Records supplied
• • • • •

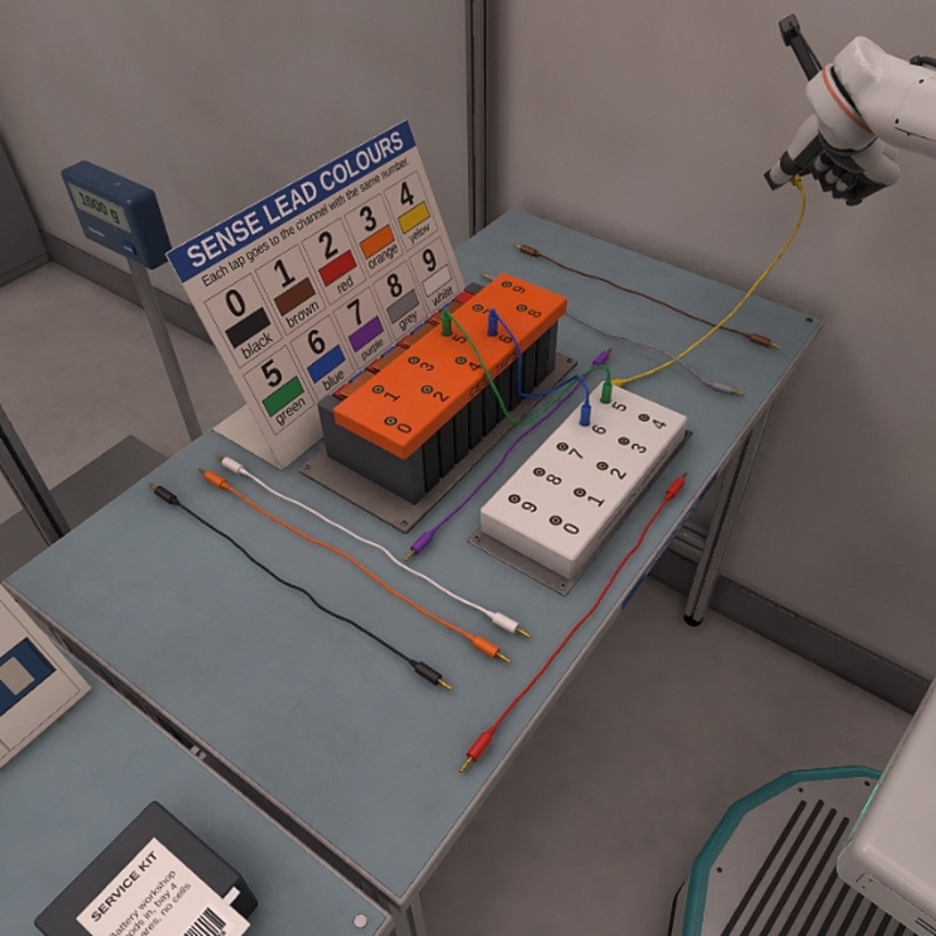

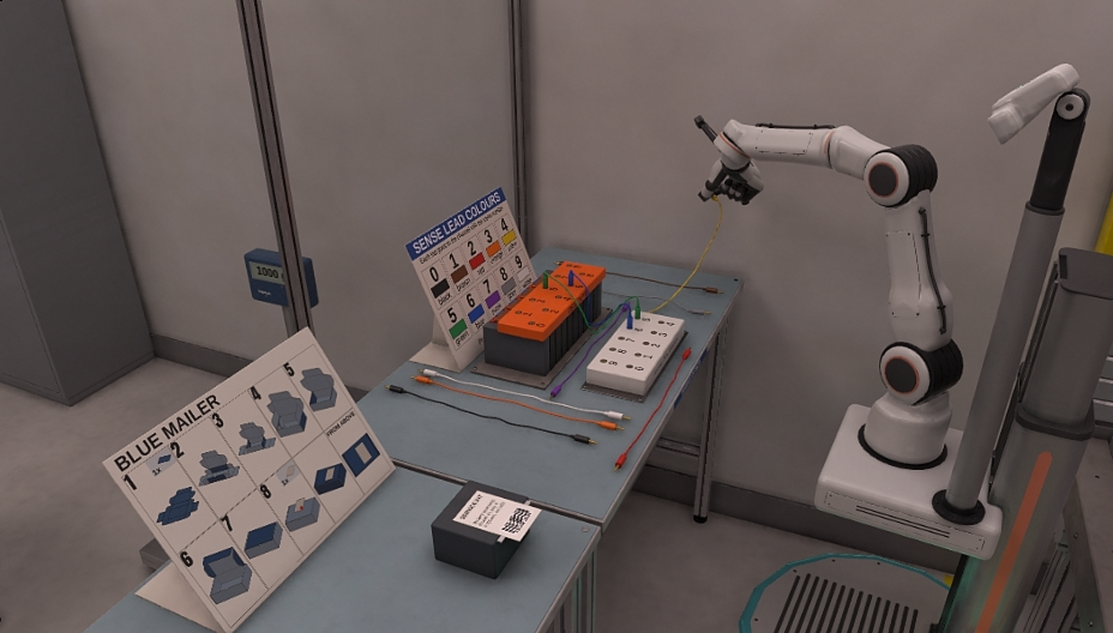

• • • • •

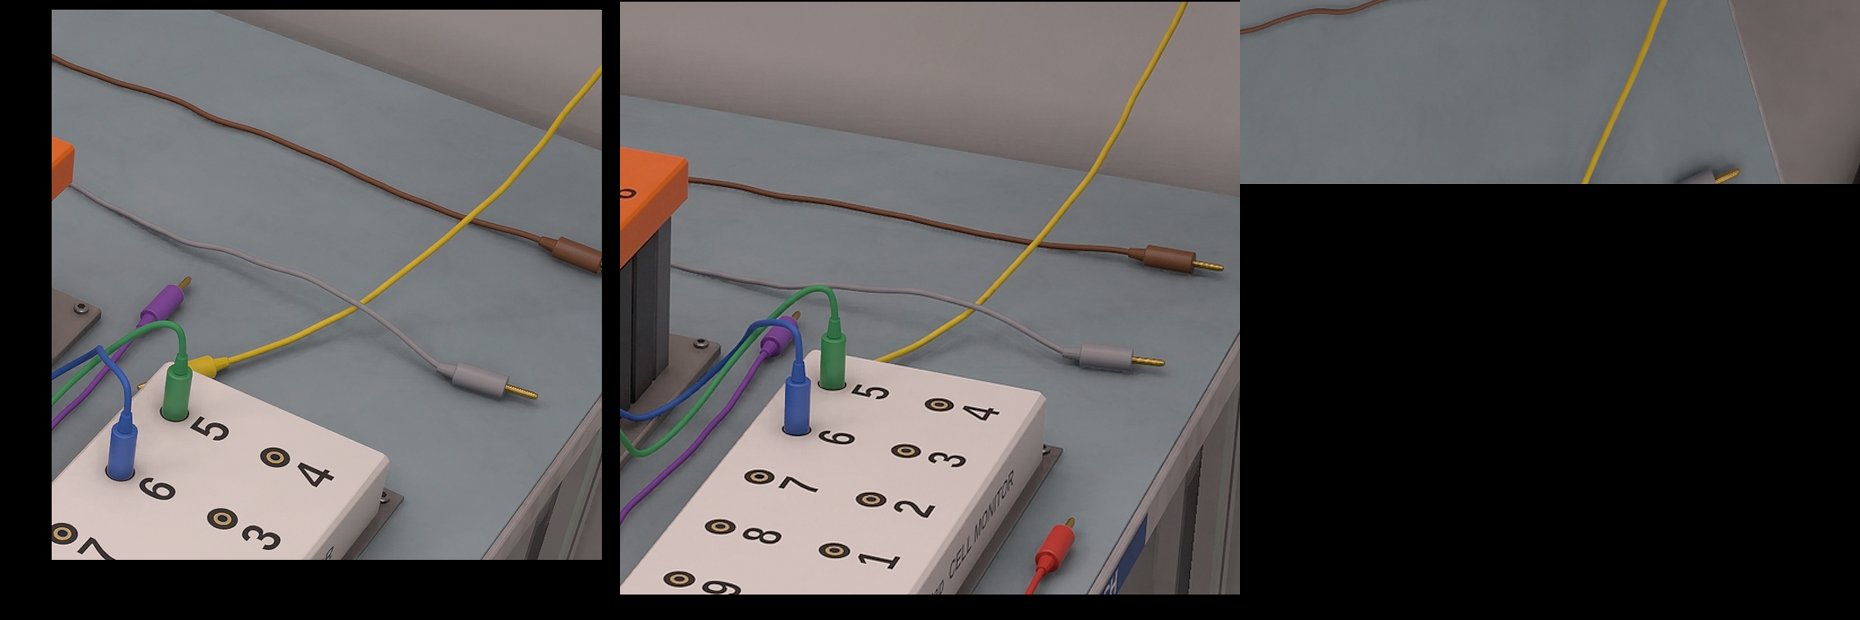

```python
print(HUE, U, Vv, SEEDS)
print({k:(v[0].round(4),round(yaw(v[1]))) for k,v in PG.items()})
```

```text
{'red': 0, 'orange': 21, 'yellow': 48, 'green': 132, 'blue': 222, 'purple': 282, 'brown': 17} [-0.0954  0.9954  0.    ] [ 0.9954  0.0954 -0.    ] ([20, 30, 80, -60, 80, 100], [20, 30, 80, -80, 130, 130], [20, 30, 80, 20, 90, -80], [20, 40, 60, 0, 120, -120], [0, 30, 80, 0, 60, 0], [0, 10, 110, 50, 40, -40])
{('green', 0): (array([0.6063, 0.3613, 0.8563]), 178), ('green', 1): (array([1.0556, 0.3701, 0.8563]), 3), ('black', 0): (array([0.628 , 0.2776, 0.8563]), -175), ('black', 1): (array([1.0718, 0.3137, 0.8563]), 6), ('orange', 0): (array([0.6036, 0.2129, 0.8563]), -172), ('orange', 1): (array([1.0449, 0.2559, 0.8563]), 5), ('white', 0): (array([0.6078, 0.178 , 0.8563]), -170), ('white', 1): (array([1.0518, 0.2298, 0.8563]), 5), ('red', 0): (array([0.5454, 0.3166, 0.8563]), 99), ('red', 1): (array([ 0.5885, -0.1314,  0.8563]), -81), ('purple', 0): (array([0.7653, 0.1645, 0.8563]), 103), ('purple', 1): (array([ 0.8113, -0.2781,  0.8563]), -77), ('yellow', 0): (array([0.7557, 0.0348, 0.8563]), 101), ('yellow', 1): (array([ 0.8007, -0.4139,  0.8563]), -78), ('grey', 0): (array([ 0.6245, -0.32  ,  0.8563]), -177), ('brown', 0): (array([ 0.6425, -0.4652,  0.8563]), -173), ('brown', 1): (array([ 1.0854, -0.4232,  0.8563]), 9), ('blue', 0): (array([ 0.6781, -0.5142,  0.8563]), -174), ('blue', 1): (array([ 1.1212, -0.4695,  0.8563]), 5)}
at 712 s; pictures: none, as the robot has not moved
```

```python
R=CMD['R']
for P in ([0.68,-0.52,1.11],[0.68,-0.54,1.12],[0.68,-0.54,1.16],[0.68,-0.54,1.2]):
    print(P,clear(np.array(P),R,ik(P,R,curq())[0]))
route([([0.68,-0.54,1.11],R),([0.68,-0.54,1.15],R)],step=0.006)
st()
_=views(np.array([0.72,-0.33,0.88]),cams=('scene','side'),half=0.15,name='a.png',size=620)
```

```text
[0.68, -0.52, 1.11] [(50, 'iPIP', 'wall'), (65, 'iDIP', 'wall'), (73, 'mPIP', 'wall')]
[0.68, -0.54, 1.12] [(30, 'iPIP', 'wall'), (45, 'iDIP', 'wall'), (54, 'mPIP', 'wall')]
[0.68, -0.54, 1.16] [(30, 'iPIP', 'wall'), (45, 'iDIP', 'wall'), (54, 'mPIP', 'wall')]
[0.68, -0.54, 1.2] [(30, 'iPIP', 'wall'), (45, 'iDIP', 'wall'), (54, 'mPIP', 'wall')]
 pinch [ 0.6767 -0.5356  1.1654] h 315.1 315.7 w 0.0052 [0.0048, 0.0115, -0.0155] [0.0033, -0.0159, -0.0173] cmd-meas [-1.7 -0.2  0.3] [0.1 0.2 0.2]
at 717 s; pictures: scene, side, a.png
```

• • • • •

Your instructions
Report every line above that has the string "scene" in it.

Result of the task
_=views(np.array([0.72,-0.33,0.88]),cams=('scene','side'),half=0.15,name='a.png',size=620)
at 717 s; pictures: scene, side, a.png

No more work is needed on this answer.